I wish I was the kind of parent that provided nap time at exactly the same time every day; that had a sit down dinner with the whole family every night; that had everything organized every day in a neat little box. But I’m not. As a working mom – and let’s be honest, is there really any other type of mom? – I find myself juggling a myriad of commitments and activities that has my calendar looking anything but orderly. I do however, recognize the value of consistency and predictability in parenting and there’s nothing like New Year’s Eve to remind us of the power of tradition.
We count down the days and the dropping of the ball not just to mark the end of one calendar year and the beginning of another, but also to provide meaning in an otherwise chaotic world. At a time in history in which there is much uncertainty – the economy, public education, food safety, the climate – the certainty of ritual provides an anchor and stability important for adults and children alike. In today’s world, the New Year is akin to what older cultures call a Rite of Passage: a ritual event that marks a person’s progress from one status to another. It is a universal phenomenon reflecting what social hierarchies, values and beliefs are important in specific families and cultures.
While modern times and modern family life allow fewer of us a June Cleaver predictability in parenting, children thrive with consistency and the holidays, New Year’s in particular, provide ritual, tradition, and an anchor for our children that allows them to grow and evolve with a solid sense of place and belonging.
“Ritual inevitably carries a basic message of order, continuity, and predictability. New events are connected to preceding ones, incorporated into a stream of precedents so that they are recognized as growing out of tradition and experience.
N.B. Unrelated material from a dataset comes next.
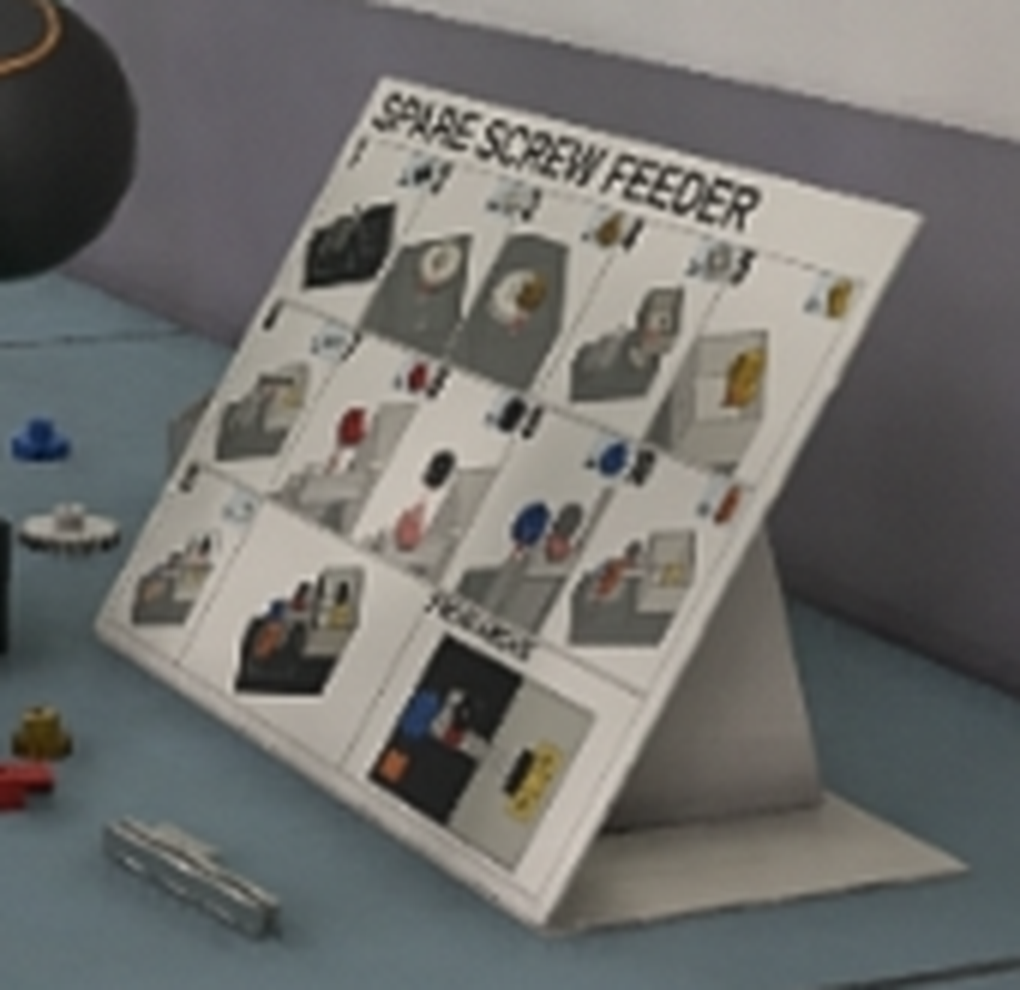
By stating enduring and underlying patterns, ritual connects past, present, and future, abrogating history and time.” – Barbara Myerhoff (2006).
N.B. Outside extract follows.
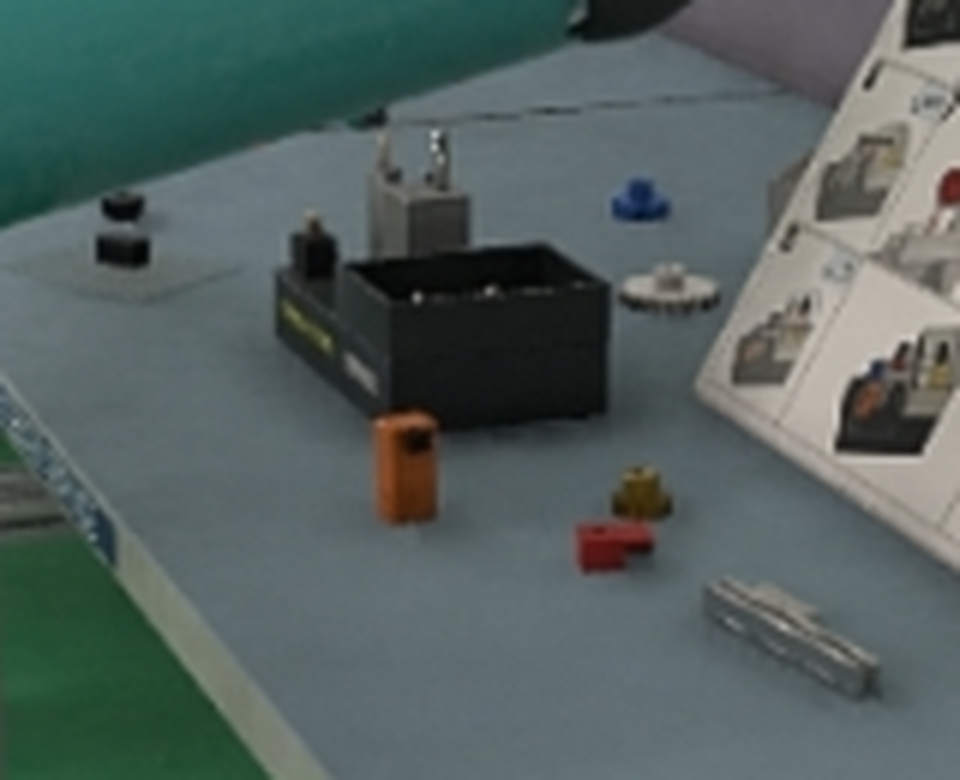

It’s not so much that holidays and rites of passage actually change things as much as they give meaning to changes that are occurring.
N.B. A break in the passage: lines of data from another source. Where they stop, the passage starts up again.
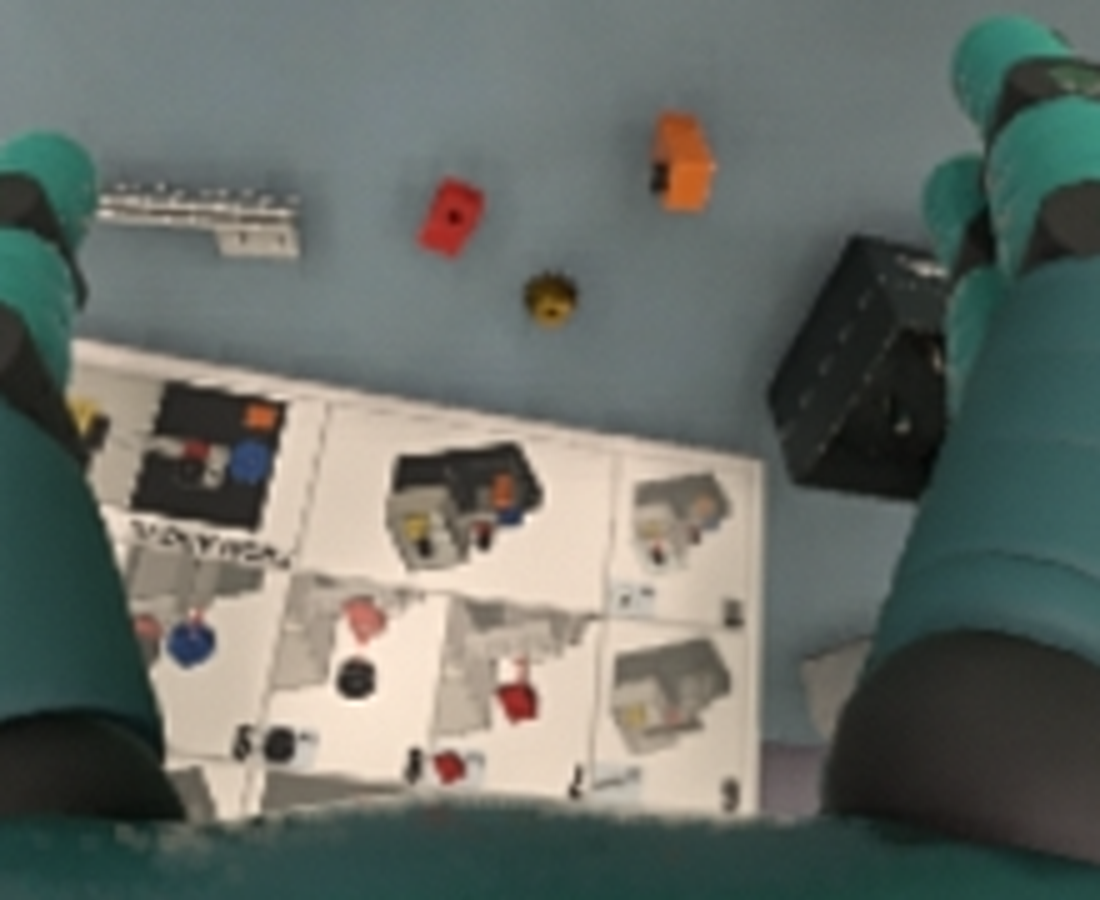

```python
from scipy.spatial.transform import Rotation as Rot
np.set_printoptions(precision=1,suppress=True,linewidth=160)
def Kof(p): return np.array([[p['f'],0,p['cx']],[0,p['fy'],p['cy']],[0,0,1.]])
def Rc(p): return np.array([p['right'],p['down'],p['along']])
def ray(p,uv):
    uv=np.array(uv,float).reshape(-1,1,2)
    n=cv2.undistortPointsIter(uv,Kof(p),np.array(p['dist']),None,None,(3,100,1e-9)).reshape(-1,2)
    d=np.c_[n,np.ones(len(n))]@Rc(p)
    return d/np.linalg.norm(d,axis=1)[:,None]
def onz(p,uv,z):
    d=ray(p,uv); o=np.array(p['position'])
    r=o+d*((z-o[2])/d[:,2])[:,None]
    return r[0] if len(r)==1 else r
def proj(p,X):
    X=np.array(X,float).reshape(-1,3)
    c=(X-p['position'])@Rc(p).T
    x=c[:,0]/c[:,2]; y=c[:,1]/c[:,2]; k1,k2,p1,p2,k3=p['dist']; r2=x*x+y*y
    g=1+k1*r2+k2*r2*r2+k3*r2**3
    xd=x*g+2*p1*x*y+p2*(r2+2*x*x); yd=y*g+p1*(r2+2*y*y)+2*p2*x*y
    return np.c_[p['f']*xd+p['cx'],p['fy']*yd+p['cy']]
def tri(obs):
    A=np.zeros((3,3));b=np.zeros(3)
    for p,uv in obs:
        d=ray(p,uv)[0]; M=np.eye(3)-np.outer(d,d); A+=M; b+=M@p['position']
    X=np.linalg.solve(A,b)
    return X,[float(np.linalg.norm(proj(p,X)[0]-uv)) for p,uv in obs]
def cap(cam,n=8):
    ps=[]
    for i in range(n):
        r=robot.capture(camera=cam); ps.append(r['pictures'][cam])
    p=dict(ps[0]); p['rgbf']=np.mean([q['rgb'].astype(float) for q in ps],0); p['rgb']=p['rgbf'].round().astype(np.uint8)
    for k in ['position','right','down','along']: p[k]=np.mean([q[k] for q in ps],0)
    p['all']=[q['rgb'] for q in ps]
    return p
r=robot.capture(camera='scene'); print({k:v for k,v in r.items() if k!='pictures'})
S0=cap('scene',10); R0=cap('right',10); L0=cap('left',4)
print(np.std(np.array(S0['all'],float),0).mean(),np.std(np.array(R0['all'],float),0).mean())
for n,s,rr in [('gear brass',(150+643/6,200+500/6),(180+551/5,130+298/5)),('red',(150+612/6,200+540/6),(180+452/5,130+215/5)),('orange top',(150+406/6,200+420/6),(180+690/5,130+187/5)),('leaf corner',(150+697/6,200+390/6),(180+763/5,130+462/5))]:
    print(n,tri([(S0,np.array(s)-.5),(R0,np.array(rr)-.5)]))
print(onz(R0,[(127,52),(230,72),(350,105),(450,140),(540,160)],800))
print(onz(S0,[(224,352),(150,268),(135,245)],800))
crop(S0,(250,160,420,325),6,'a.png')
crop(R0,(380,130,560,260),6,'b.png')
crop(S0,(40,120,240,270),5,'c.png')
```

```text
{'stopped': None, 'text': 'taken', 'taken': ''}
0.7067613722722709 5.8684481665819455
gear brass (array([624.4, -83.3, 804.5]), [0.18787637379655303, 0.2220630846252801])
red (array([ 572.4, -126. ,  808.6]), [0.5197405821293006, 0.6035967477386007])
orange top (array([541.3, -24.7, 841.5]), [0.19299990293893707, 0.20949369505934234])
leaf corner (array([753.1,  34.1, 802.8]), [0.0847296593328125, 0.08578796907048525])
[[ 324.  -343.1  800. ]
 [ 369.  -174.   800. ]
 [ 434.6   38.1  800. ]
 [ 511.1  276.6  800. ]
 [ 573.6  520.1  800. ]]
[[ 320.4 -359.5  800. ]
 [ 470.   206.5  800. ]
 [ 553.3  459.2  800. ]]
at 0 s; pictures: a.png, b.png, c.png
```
As parents, we can use tradition and rites of passage at any time of year to help our children grow up with a sense of purpose, integrity, and responsibility.
To wit: birthday parties, weddings, funerals, holidays.
Last month, my father – a clinical psychologist who has spent his career studying the traditions of indigenous cultures as they may be applied to meet the challenges of modern life – took my son, who had just turned ten, on a rite of passage with five of his buddies, also just ten or about to turn ten. The boys were assigned a task of reflecting on what kind of person they hope to be over the next decade of their lives. “Over the next ten years,” my dad told them, “You’ll learn how to drive a car. You’ll be able to vote. You could be drafted into war. You could become a parent. What kind of teenager – what kind of man – do you want to be?” Throughout the course of an overnight hike and a sunrise ceremony, the boys completed a series of undertakings designed to instill self-confidence, respect, and a sense of peer responsibility. The morning after, there was not a parent or child who had not been positively effected by the experience.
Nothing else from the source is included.